Scratch Pad: Obsidian, RSS, llllllll

From the past week

At the end of each week, I usually collate a lightly edited collection of recent comments I’ve made on social media, which I think of as my public scratch pad. I find knowing I’ll revisit my posts to be a positive and mellowing influence on my social media activity. I mostly hang out on Mastodon (at post.lurk.org/@disquiet), and I’m also trying out a few others. And I generally take weekends off social media.

▰ The wind made it difficult to sort out from which direction the ice cream truck’s bell was coming.

▰ Happy 10th birthday to Lines, or llllllll.co, the online community I spend the most time on (it’s mostly about the making of electronic music, and especially about the making of the things that in turn are tools for making electronic music).

▰ Tired: AI, AI, AI

Wired: text-file databases in Obsidian

▰ As of Wednesday, May 21, at 11:20am, SoundCloud seems to be having technical issues. I hope this situation is cleared up soon and doesn’t mess up the Disquiet Junto project due to start in a little over half a day. (It cleared up.)

▰ From the trailer to the new Darren Aronofsky movie, Caught Stealing. How did this joke never occur to me before, and how was this not the natural successor to Google Reader?

▰ Anyone know if you can install the beta of Obsidian alongside the latest stable release? (Apparently the answer is no.)

▰ Read a bunch, finished reading nothing.

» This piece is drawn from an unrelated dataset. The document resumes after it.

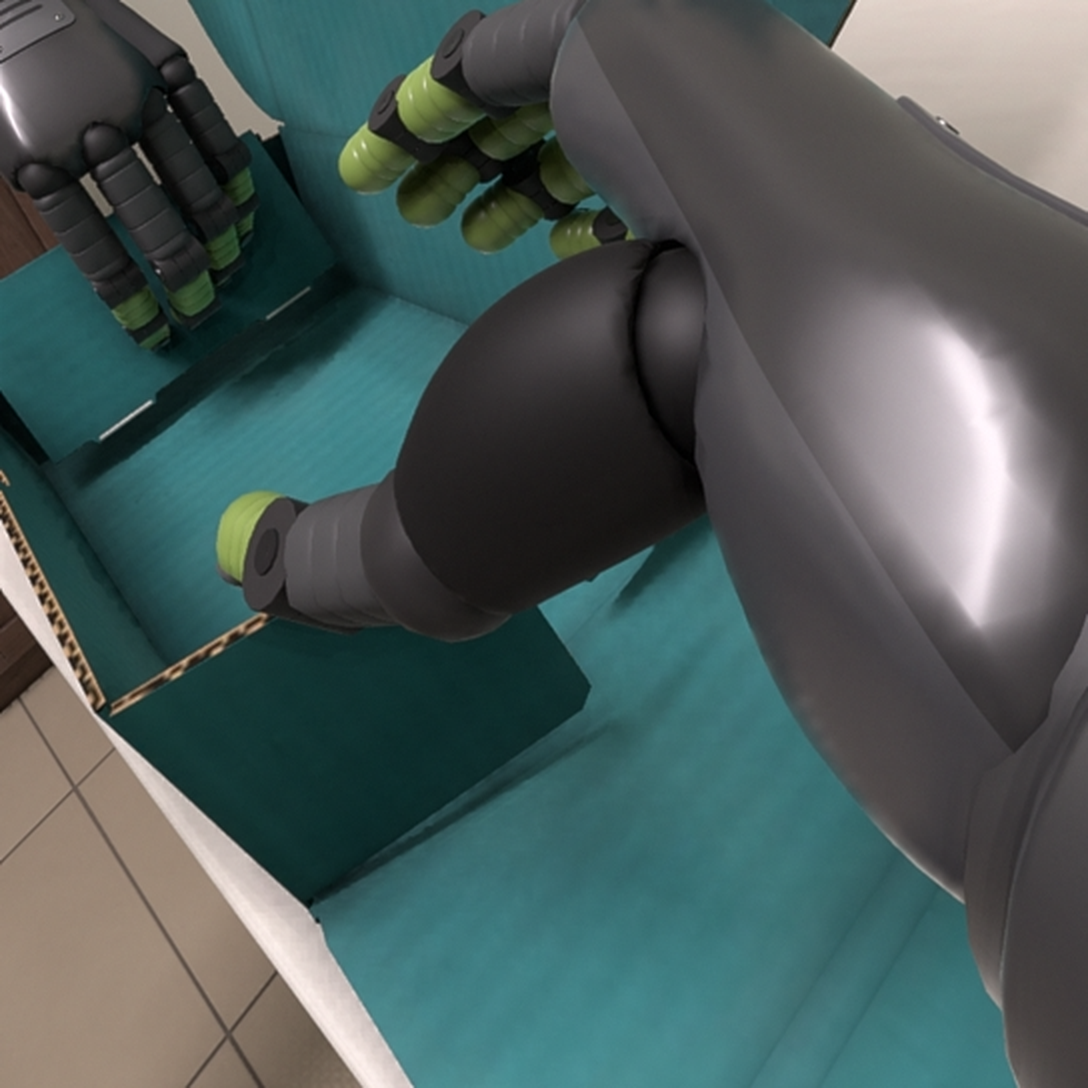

Also wrote a bunch, which got in the way of reading, which certainly is ironic.

Three Stages

Of trio collaborations

We’re just a week from the milestone 700th consecutive weekly project in the Disquiet Junto, but right now all my attention is focused on the closing phase of the (semi)annual three-part “trios” sequence, in which, over the course of three consecutive weeks, musicians around the globe collaboratively, and asynchronously, create trios one third at a time. I have fun each year sorting out a new way to use a simple image to depict this process, and I’m happy wiht how 2025’s turned out.